The Child Protective Dilemma

By Hali Sarah Parsons, Horticulture Major

The severity built into the State of Maine’s Child Protective Unit does not serve justice to

its hardworking citizens. We should implement suggestions to raise value using the true

equality statute abided by the United States of America.

Children are being returned to “sober” addicts with no permanency factor proven

neurologically that they will remain stable enough to maintain their sobriety.

Children are taken from loving parents who protect them from the slightest swear

and harmful chemical when enough outside factors make a case appear with “possible”

threats. In some cases, “potential” threats never have a clear picture of what eliminating

them looks like for the department, and good parents are misled to termination of their

parental rights. Cases like these are not helpful for our children; they are creating mental

health issues, not a better world.

In many cases, children who are victims of various abuses are not found by

Protective Services in time or ever.

Now comes the time to marshal new laws and abolished the outdated constitutions

of the 1900s. Each century we change dramatically. Legalities are in need to shift, to

reflect in supporting our growth and expansion.

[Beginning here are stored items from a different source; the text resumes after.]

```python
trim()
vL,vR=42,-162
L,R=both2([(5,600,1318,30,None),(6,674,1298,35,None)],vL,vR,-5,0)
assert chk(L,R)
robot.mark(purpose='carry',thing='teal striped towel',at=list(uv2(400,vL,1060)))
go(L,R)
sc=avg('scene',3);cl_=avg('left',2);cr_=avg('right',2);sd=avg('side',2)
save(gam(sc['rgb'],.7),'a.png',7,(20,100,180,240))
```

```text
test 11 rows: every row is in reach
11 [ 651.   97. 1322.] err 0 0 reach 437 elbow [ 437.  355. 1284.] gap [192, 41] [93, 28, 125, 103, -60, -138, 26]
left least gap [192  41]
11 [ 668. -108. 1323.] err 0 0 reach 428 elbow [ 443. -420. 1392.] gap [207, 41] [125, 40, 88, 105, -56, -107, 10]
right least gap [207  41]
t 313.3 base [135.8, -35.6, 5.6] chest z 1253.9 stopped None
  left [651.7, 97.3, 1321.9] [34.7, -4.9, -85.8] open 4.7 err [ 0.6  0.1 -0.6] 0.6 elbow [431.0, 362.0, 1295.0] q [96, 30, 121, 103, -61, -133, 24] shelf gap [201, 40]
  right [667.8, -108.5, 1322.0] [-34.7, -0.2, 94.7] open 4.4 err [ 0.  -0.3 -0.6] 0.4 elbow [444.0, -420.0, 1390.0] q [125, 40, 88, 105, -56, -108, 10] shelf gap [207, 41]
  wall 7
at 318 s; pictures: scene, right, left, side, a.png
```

Pregnant women and their families should go through training and assessment for

preventing child abuse. New organizations should develop to support this process and

active ones expanded.

No matter what a family’s strengths and weaknesses are, completing all the

programs and regulations that parents work through when founded threats are real or

alleged should be mandated.

Clear mental health guidelines should be established and parents evaluated.

If serious addictions and physical abuse are concerning, closer, extended

supervision, services and family time should be afforded. Twenty-four-seven care is


The largest impact that predicts our future is our children and the model for our

children is family life. Separation is not the answer to improve our children’s lives.

Showing children the work parents do to learn about themselves and grow to be better

while still loving their children with consistent care is vital to their development.

The biggest family is our country. Let’s change our world today.